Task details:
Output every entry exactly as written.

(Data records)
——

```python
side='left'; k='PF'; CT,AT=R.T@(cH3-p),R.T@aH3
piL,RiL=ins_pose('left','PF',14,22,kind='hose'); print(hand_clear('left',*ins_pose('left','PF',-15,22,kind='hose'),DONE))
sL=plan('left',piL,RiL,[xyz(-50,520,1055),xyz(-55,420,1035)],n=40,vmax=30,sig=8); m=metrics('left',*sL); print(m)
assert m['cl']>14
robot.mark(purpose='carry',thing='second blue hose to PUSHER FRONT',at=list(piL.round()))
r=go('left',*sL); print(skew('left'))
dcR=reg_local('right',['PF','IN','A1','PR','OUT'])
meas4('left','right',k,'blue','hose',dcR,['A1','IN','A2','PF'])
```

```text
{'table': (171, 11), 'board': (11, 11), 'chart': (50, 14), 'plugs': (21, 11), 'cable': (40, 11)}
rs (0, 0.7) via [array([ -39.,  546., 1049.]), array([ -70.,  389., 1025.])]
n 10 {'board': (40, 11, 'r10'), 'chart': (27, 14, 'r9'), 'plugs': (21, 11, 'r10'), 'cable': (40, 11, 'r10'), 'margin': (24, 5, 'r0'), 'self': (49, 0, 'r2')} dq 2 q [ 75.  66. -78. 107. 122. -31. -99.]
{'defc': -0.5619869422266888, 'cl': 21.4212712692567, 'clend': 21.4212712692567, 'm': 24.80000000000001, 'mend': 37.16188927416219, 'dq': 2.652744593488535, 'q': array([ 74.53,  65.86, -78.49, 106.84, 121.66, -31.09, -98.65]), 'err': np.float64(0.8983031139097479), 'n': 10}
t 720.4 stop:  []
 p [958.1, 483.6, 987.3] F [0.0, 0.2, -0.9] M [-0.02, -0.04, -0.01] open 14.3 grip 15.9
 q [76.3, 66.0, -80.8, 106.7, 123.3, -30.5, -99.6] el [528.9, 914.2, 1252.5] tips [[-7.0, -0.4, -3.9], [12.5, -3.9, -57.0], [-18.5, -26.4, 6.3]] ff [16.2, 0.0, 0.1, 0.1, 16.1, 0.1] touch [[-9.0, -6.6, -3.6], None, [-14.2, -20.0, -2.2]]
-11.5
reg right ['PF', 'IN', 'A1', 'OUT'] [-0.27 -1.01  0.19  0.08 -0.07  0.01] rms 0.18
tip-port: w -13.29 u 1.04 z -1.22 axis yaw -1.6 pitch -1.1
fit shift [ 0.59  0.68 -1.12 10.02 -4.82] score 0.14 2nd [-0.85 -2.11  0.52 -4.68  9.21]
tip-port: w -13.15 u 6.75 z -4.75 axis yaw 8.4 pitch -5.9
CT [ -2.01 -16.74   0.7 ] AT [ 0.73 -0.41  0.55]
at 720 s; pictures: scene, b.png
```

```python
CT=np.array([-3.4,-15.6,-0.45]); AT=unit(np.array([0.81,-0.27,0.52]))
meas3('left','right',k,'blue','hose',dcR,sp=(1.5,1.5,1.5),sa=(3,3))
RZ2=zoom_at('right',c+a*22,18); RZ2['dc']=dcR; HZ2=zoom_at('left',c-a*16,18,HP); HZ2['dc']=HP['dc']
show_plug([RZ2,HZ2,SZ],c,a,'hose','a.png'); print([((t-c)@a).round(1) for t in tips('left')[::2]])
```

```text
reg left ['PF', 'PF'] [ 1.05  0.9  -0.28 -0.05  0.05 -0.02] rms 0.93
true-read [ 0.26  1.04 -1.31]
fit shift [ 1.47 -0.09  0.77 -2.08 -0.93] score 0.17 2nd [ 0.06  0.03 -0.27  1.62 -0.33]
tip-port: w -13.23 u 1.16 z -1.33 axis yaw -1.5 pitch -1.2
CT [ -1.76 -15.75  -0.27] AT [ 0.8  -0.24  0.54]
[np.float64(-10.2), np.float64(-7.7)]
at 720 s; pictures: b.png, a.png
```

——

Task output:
```python
side='left'; k='PF'; CT,AT=R.T@(cH3-p),R.T@aH3
piL,RiL=ins_pose('left','PF',14,22,kind='hose'); print(hand_clear('left',*ins_pose('left','PF',-15,22,kind='hose'),DONE))
sL=plan('left',piL,RiL,[xyz(-50,520,1055),xyz(-55,420,1035)],n=40,vmax=30,sig=8); m=metrics('left',*sL); print(m)
assert m['cl']>14
robot.mark(purpose='carry',thing='second blue hose to PUSHER FRONT',at=list(piL.round()))
r=go('left',*sL); print(skew('left'))
dcR=reg_local('right',['PF','IN','A1','PR','OUT'])
meas4('left','right',k,'blue','hose',dcR,['A1','IN','A2','PF'])
```

```text
{'table': (171, 11), 'board': (11, 11), 'chart': (50, 14), 'plugs': (21, 11), 'cable': (40, 11)}
rs (0, 0.7) via [array([ -39.,  546., 1049.]), array([ -70.,  389., 1025.])]
n 10 {'board': (40, 11, 'r10'), 'chart': (27, 14, 'r9'), 'plugs': (21, 11, 'r10'), 'cable': (40, 11, 'r10'), 'margin': (24, 5, 'r0'), 'self': (49, 0, 'r2')} dq 2 q [ 75.  66. -78. 107. 122. -31. -99.]
{'defc': -0.5619869422266888, 'cl': 21.4212712692567, 'clend': 21.4212712692567, 'm': 24.80000000000001, 'mend': 37.16188927416219, 'dq': 2.652744593488535, 'q': array([ 74.53,  65.86, -78.49, 106.84, 121.66, -31.09, -98.65]), 'err': np.float64(0.8983031139097479), 'n': 10}
t 720.4 stop:  []
 p [958.1, 483.6, 987.3] F [0.0, 0.2, -0.9] M [-0.02, -0.04, -0.01] open 14.3 grip 15.9
 q [76.3, 66.0, -80.8, 106.7, 123.3, -30.5, -99.6] el [528.9, 914.2, 1252.5] tips [[-7.0, -0.4, -3.9], [12.5, -3.9, -57.0], [-18.5, -26.4, 6.3]] ff [16.2, 0.0, 0.1, 0.1, 16.1, 0.1] touch [[-9.0, -6.6, -3.6], None, [-14.2, -20.0, -2.2]]
-11.5
reg right ['PF', 'IN', 'A1', 'OUT'] [-0.27 -1.01  0.19  0.08 -0.07  0.01] rms 0.18
tip-port: w -13.29 u 1.04 z -1.22 axis yaw -1.6 pitch -1.1
fit shift [ 0.59  0.68 -1.12 10.02 -4.82] score 0.14 2nd [-0.85 -2.11  0.52 -4.68  9.21]
tip-port: w -13.15 u 6.75 z -4.75 axis yaw 8.4 pitch -5.9
CT [ -2.01 -16.74   0.7 ] AT [ 0.73 -0.41  0.55]
at 720 s; pictures: scene, b.png
```

```python
CT=np.array([-3.4,-15.6,-0.45]); AT=unit(np.array([0.81,-0.27,0.52]))
meas3('left','right',k,'blue','hose',dcR,sp=(1.5,1.5,1.5),sa=(3,3))
RZ2=zoom_at('right',c+a*22,18); RZ2['dc']=dcR; HZ2=zoom_at('left',c-a*16,18,HP); HZ2['dc']=HP['dc']
show_plug([RZ2,HZ2,SZ],c,a,'hose','a.png'); print([((t-c)@a).round(1) for t in tips('left')[::2]])
```

```text
reg left ['PF', 'PF'] [ 1.05  0.9  -0.28 -0.05  0.05 -0.02] rms 0.93
true-read [ 0.26  1.04 -1.31]
fit shift [ 1.47 -0.09  0.77 -2.08 -0.93] score 0.17 2nd [ 0.06  0.03 -0.27  1.62 -0.33]
tip-port: w -13.23 u 1.16 z -1.33 axis yaw -1.5 pitch -1.2
CT [ -1.76 -15.75  -0.27] AT [ 0.8  -0.24  0.54]
[np.float64(-10.2), np.float64(-7.7)]
at 720 s; pictures: b.png, a.png
```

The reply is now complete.